Purtroppo questa è una brutta storia. – ha commentato Rosalba Garello, dirigente della Squadra Mobile nel corso della conferenza stampa odierna - Ci era stata segnalata con un esposto sulle gravi irregolarità nella gestione di questo appalto e di fatto abbiamo potuto vedere che era stata fatta una richiesta estorsiva a degli imprenditori che si sono aggiudicati l’appalto per 96mila euro. Questa era una somma che veniva richiesta per cercare di ammorbidire l’amministrazione comunale, così diceva Pierpaolo Pizzimbone, a fronte di un contenzioso che si era aperto per presunte gravi irregolarità e quindi della violazione del capitolato.

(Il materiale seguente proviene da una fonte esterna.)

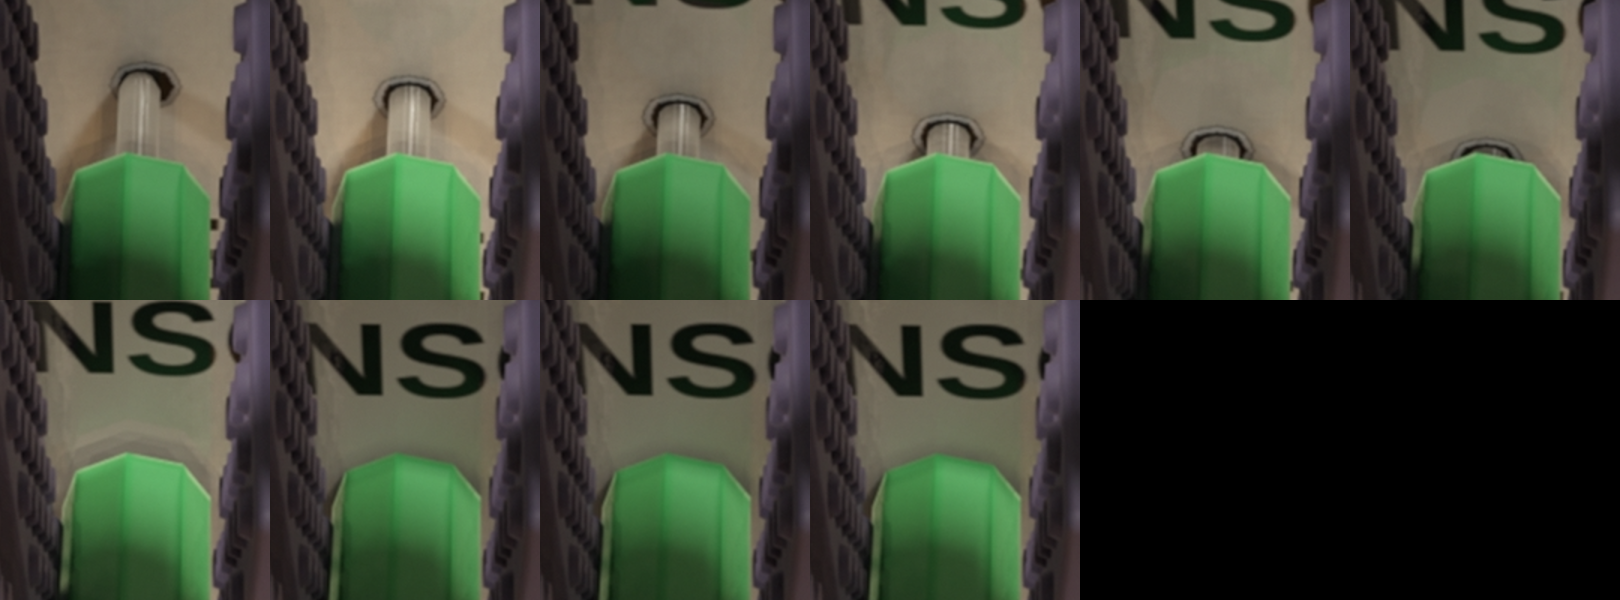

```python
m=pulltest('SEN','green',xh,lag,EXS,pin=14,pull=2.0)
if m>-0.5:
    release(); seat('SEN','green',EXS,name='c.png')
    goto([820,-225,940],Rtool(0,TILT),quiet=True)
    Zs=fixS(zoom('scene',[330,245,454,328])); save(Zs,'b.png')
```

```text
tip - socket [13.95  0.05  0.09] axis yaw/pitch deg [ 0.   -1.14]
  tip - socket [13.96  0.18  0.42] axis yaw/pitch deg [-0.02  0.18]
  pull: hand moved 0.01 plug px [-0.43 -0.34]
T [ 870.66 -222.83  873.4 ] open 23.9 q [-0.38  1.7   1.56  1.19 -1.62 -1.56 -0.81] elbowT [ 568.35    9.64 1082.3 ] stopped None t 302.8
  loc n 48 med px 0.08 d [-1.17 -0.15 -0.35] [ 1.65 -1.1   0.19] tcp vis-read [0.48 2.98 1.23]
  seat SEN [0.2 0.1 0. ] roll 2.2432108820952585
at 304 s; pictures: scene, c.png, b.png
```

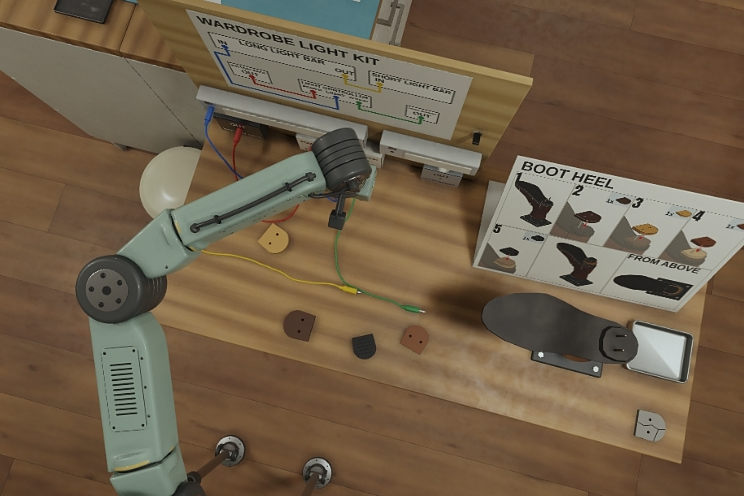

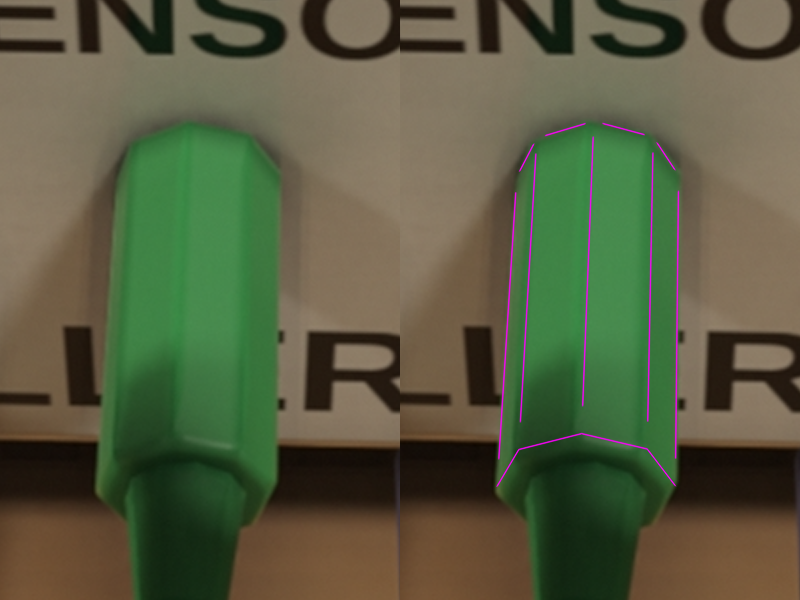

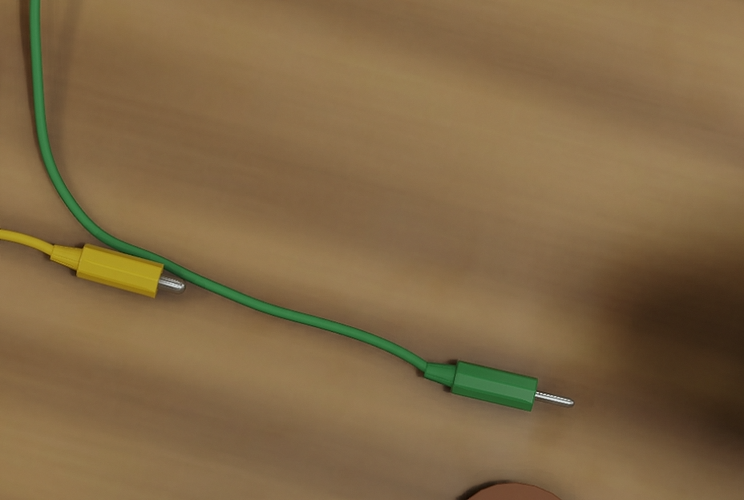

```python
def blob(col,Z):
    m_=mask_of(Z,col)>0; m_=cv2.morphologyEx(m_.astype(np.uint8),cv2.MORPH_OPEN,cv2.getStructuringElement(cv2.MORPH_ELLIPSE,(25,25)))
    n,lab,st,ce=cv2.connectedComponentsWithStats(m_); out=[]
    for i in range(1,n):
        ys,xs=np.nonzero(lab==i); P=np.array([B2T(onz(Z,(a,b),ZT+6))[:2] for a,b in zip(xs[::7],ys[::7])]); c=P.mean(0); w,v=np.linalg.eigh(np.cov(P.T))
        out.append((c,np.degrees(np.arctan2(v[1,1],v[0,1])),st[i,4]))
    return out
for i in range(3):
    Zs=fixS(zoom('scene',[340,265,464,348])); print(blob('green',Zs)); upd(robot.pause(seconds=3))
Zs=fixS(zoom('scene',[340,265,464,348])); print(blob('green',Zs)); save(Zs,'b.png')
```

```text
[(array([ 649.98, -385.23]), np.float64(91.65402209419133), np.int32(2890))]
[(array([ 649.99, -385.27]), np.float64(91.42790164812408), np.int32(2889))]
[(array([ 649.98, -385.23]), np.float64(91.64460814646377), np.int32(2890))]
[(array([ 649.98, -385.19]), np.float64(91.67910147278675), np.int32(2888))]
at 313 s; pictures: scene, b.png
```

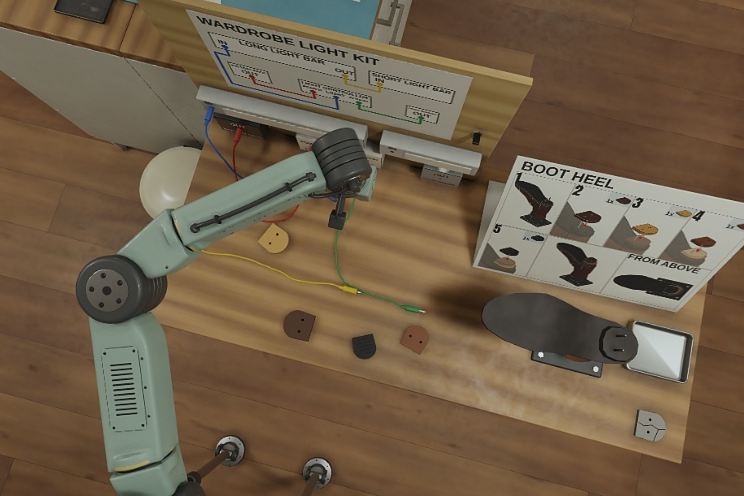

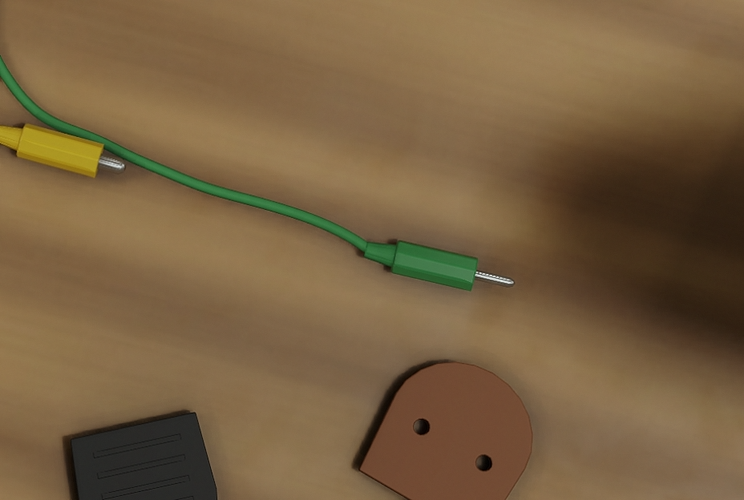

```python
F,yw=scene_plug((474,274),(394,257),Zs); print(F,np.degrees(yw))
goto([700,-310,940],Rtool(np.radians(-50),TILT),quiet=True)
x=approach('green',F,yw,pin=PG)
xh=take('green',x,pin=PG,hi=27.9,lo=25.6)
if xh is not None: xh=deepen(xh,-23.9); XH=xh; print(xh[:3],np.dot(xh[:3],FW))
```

L’indagine è sicuramente ancora in corso, si svilupperà anche nelle prossime settimane e quindi ovviamente c’è il massimo riserbo. Noi abbiamo monitorato gli incontri che sono stati propedeutici alla consegna del denaro e abbiamo anche monitorato l’incontro in cui è avvenuta la consegna del denaro: 16mila euro in contanti posti in una busta che è stata consegnata da uno dei soci al potremmo dire ‘socio’ di Pizzimbone, l’altro arrestato: Mario La Porta. A sua volta anche le consegne a Pizzimbone sono intervenute per interposta persona, quindi non vi sono mai stati passaggi diretti di denaro tra i soci della consortile a Pizzimbone. È stata una delle misure adottate proprio per eludere eventuali investigazioni.

Come spesso accade, di fronte a quello che è, perché è un pagamento di tangenti, a questo viene data una parvenza di legalità, quindi era stato stipulato un contratto di consulenza tra i soci della consortile ‘Alassio Ambiente’ e la società che fa capo a Mario La Porta che è una società di consulenza che ha sede in Albania, quindi era anche previsto che parte del pagamento dovesse avvenire previa emissione di fatture, quindi con il compimento di operazioni inesistenti e con pagamento di bonifico sui conti intestati alla società. Ovviamente il denaro sarebbe stato recapitato con altre modalità all’arrestato
”.

Ha adottato vari escamotage per cercare di eludere le indagini in corso. – ha aggiunto il vice Questore Alessandro Carmeli nel corso della conferenza stampa odierna - In particolare cercava di incontrare la vittima dell’estorsione in posti in cui non poteva essere microfonato, per esempio la spa di un albergo piuttosto che al ristorante dove ha fatto consegnare al cameriere il cellulare della vittima. Gli appuntamenti inoltre sono quasi sempre avvenuti all’aperto, ne ricordo uno per la sottoscrizione di un contratto di consulenza di 96mila euro avvenuto a Laigueglia sulla strada statale”.